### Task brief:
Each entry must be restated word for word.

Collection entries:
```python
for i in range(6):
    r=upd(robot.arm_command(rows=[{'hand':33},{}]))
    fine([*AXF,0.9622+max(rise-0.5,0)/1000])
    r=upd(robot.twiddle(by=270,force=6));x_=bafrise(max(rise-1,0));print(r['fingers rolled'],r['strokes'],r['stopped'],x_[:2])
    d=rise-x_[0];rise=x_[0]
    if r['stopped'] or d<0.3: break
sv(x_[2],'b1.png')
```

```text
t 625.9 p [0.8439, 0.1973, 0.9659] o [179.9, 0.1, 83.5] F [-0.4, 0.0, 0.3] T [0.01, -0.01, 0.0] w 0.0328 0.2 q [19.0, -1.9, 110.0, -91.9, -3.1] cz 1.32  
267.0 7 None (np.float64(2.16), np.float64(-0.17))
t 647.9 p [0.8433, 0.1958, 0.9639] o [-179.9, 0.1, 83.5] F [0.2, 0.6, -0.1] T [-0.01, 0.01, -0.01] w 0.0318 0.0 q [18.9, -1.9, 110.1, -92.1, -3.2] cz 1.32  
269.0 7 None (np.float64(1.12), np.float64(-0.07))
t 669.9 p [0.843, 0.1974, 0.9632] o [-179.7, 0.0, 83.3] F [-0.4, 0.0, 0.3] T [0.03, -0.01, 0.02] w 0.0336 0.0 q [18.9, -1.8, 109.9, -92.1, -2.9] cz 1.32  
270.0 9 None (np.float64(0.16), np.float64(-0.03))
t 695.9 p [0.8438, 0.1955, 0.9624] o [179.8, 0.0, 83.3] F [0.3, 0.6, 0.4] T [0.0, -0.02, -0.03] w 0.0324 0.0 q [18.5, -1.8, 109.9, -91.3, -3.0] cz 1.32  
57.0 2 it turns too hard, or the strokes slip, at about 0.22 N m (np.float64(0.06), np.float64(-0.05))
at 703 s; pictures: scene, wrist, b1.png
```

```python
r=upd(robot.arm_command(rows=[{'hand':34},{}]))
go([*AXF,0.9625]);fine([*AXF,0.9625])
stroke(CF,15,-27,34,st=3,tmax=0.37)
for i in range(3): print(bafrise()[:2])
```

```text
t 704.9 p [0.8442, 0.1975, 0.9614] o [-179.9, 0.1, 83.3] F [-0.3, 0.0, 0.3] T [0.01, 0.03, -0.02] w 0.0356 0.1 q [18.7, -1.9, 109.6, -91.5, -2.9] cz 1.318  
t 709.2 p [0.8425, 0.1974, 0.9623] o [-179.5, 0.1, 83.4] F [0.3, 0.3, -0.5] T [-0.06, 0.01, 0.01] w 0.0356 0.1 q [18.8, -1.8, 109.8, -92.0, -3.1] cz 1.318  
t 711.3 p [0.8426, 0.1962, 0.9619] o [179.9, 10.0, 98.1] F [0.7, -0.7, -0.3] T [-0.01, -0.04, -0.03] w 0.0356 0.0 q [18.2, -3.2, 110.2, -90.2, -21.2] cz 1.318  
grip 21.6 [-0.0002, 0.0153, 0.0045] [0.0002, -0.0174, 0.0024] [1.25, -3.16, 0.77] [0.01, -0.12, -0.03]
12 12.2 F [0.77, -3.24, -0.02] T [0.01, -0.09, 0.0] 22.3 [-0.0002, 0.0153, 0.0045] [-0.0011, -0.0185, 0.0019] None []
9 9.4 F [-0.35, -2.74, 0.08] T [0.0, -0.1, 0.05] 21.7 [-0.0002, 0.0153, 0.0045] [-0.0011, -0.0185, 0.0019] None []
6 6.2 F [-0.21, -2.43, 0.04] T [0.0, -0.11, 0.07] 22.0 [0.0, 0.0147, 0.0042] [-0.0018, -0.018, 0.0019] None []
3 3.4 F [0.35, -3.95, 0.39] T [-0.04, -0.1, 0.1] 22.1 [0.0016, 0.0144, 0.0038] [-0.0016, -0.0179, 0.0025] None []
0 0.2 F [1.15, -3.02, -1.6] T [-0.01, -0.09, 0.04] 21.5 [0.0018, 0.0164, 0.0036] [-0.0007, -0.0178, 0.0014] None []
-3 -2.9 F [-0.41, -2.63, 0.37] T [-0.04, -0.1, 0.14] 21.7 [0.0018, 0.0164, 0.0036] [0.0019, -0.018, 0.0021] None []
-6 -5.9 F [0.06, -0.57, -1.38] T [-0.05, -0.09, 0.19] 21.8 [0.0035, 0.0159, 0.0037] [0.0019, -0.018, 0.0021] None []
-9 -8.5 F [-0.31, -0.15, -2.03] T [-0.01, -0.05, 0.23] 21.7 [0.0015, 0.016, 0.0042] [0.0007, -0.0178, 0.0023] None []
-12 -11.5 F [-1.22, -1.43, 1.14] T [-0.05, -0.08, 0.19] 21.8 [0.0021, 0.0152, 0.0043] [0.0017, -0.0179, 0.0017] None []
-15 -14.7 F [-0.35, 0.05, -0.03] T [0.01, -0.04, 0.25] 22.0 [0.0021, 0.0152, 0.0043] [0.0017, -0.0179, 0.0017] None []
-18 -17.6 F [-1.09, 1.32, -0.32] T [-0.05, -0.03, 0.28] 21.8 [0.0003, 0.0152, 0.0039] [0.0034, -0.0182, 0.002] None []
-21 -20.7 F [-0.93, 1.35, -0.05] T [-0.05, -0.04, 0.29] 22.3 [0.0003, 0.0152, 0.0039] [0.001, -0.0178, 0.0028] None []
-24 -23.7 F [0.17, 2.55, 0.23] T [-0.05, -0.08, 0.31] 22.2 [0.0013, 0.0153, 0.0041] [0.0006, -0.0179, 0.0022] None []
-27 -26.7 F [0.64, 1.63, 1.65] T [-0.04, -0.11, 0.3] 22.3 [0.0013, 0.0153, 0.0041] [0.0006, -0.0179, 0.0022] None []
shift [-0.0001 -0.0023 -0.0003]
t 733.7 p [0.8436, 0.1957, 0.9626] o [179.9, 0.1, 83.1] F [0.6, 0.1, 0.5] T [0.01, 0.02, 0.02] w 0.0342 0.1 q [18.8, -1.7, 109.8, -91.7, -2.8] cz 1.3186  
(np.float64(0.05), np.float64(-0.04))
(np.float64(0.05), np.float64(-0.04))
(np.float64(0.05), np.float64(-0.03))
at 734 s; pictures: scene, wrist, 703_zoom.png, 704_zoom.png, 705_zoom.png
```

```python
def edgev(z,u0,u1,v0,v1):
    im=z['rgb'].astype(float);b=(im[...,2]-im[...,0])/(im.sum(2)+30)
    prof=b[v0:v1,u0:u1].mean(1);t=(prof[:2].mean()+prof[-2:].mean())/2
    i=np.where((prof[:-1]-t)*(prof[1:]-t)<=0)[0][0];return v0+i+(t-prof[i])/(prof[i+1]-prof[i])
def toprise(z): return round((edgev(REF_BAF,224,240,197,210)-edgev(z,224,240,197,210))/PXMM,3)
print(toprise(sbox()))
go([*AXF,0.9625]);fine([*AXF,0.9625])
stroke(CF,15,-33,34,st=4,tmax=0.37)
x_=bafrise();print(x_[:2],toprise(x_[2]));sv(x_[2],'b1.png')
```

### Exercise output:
```python
for i in range(6):
    r=upd(robot.arm_command(rows=[{'hand':33},{}]))
    fine([*AXF,0.9622+max(rise-0.5,0)/1000])
    r=upd(robot.twiddle(by=270,force=6));x_=bafrise(max(rise-1,0));print(r['fingers rolled'],r['strokes'],r['stopped'],x_[:2])
    d=rise-x_[0];rise=x_[0]
    if r['stopped'] or d<0.3: break
sv(x_[2],'b1.png')
```

```text
t 625.9 p [0.8439, 0.1973, 0.9659] o [179.9, 0.1, 83.5] F [-0.4, 0.0, 0.3] T [0.01, -0.01, 0.0] w 0.0328 0.2 q [19.0, -1.9, 110.0, -91.9, -3.1] cz 1.32  
267.0 7 None (np.float64(2.16), np.float64(-0.17))
t 647.9 p [0.8433, 0.1958, 0.9639] o [-179.9, 0.1, 83.5] F [0.2, 0.6, -0.1] T [-0.01, 0.01, -0.01] w 0.0318 0.0 q [18.9, -1.9, 110.1, -92.1, -3.2] cz 1.32  
269.0 7 None (np.float64(1.12), np.float64(-0.07))
t 669.9 p [0.843, 0.1974, 0.9632] o [-179.7, 0.0, 83.3] F [-0.4, 0.0, 0.3] T [0.03, -0.01, 0.02] w 0.0336 0.0 q [18.9, -1.8, 109.9, -92.1, -2.9] cz 1.32  
270.0 9 None (np.float64(0.16), np.float64(-0.03))
t 695.9 p [0.8438, 0.1955, 0.9624] o [179.8, 0.0, 83.3] F [0.3, 0.6, 0.4] T [0.0, -0.02, -0.03] w 0.0324 0.0 q [18.5, -1.8, 109.9, -91.3, -3.0] cz 1.32  
57.0 2 it turns too hard, or the strokes slip, at about 0.22 N m (np.float64(0.06), np.float64(-0.05))
at 703 s; pictures: scene, wrist, b1.png
```

```python
r=upd(robot.arm_command(rows=[{'hand':34},{}]))
go([*AXF,0.9625]);fine([*AXF,0.9625])
stroke(CF,15,-27,34,st=3,tmax=0.37)
for i in range(3): print(bafrise()[:2])
```

```text
t 704.9 p [0.8442, 0.1975, 0.9614] o [-179.9, 0.1, 83.3] F [-0.3, 0.0, 0.3] T [0.01, 0.03, -0.02] w 0.0356 0.1 q [18.7, -1.9, 109.6, -91.5, -2.9] cz 1.318  
t 709.2 p [0.8425, 0.1974, 0.9623] o [-179.5, 0.1, 83.4] F [0.3, 0.3, -0.5] T [-0.06, 0.01, 0.01] w 0.0356 0.1 q [18.8, -1.8, 109.8, -92.0, -3.1] cz 1.318  
t 711.3 p [0.8426, 0.1962, 0.9619] o [179.9, 10.0, 98.1] F [0.7, -0.7, -0.3] T [-0.01, -0.04, -0.03] w 0.0356 0.0 q [18.2, -3.2, 110.2, -90.2, -21.2] cz 1.318  
grip 21.6 [-0.0002, 0.0153, 0.0045] [0.0002, -0.0174, 0.0024] [1.25, -3.16, 0.77] [0.01, -0.12, -0.03]
12 12.2 F [0.77, -3.24, -0.02] T [0.01, -0.09, 0.0] 22.3 [-0.0002, 0.0153, 0.0045] [-0.0011, -0.0185, 0.0019] None []
9 9.4 F [-0.35, -2.74, 0.08] T [0.0, -0.1, 0.05] 21.7 [-0.0002, 0.0153, 0.0045] [-0.0011, -0.0185, 0.0019] None []
6 6.2 F [-0.21, -2.43, 0.04] T [0.0, -0.11, 0.07] 22.0 [0.0, 0.0147, 0.0042] [-0.0018, -0.018, 0.0019] None []
3 3.4 F [0.35, -3.95, 0.39] T [-0.04, -0.1, 0.1] 22.1 [0.0016, 0.0144, 0.0038] [-0.0016, -0.0179, 0.0025] None []
0 0.2 F [1.15, -3.02, -1.6] T [-0.01, -0.09, 0.04] 21.5 [0.0018, 0.0164, 0.0036] [-0.0007, -0.0178, 0.0014] None []
-3 -2.9 F [-0.41, -2.63, 0.37] T [-0.04, -0.1, 0.14] 21.7 [0.0018, 0.0164, 0.0036] [0.0019, -0.018, 0.0021] None []
-6 -5.9 F [0.06, -0.57, -1.38] T [-0.05, -0.09, 0.19] 21.8 [0.0035, 0.0159, 0.0037] [0.0019, -0.018, 0.0021] None []
-9 -8.5 F [-0.31, -0.15, -2.03] T [-0.01, -0.05, 0.23] 21.7 [0.0015, 0.016, 0.0042] [0.0007, -0.0178, 0.0023] None []
-12 -11.5 F [-1.22, -1.43, 1.14] T [-0.05, -0.08, 0.19] 21.8 [0.0021, 0.0152, 0.0043] [0.0017, -0.0179, 0.0017] None []
-15 -14.7 F [-0.35, 0.05, -0.03] T [0.01, -0.04, 0.25] 22.0 [0.0021, 0.0152, 0.0043] [0.0017, -0.0179, 0.0017] None []
-18 -17.6 F [-1.09, 1.32, -0.32] T [-0.05, -0.03, 0.28] 21.8 [0.0003, 0.0152, 0.0039] [0.0034, -0.0182, 0.002] None []
-21 -20.7 F [-0.93, 1.35, -0.05] T [-0.05, -0.04, 0.29] 22.3 [0.0003, 0.0152, 0.0039] [0.001, -0.0178, 0.0028] None []
-24 -23.7 F [0.17, 2.55, 0.23] T [-0.05, -0.08, 0.31] 22.2 [0.0013, 0.0153, 0.0041] [0.0006, -0.0179, 0.0022] None []
-27 -26.7 F [0.64, 1.63, 1.65] T [-0.04, -0.11, 0.3] 22.3 [0.0013, 0.0153, 0.0041] [0.0006, -0.0179, 0.0022] None []
shift [-0.0001 -0.0023 -0.0003]
t 733.7 p [0.8436, 0.1957, 0.9626] o [179.9, 0.1, 83.1] F [0.6, 0.1, 0.5] T [0.01, 0.02, 0.02] w 0.0342 0.1 q [18.8, -1.7, 109.8, -91.7, -2.8] cz 1.3186  
(np.float64(0.05), np.float64(-0.04))
(np.float64(0.05), np.float64(-0.04))
(np.float64(0.05), np.float64(-0.03))
at 734 s; pictures: scene, wrist, 703_zoom.png, 704_zoom.png, 705_zoom.png
```

```python
def edgev(z,u0,u1,v0,v1):
    im=z['rgb'].astype(float);b=(im[...,2]-im[...,0])/(im.sum(2)+30)
    prof=b[v0:v1,u0:u1].mean(1);t=(prof[:2].mean()+prof[-2:].mean())/2
    i=np.where((prof[:-1]-t)*(prof[1:]-t)<=0)[0][0];return v0+i+(t-prof[i])/(prof[i+1]-prof[i])
def toprise(z): return round((edgev(REF_BAF,224,240,197,210)-edgev(z,224,240,197,210))/PXMM,3)
print(toprise(sbox()))
go([*AXF,0.9625]);fine([*AXF,0.9625])
stroke(CF,15,-33,34,st=4,tmax=0.37)
x_=bafrise();print(x_[:2],toprise(x_[2]));sv(x_[2],'b1.png')
```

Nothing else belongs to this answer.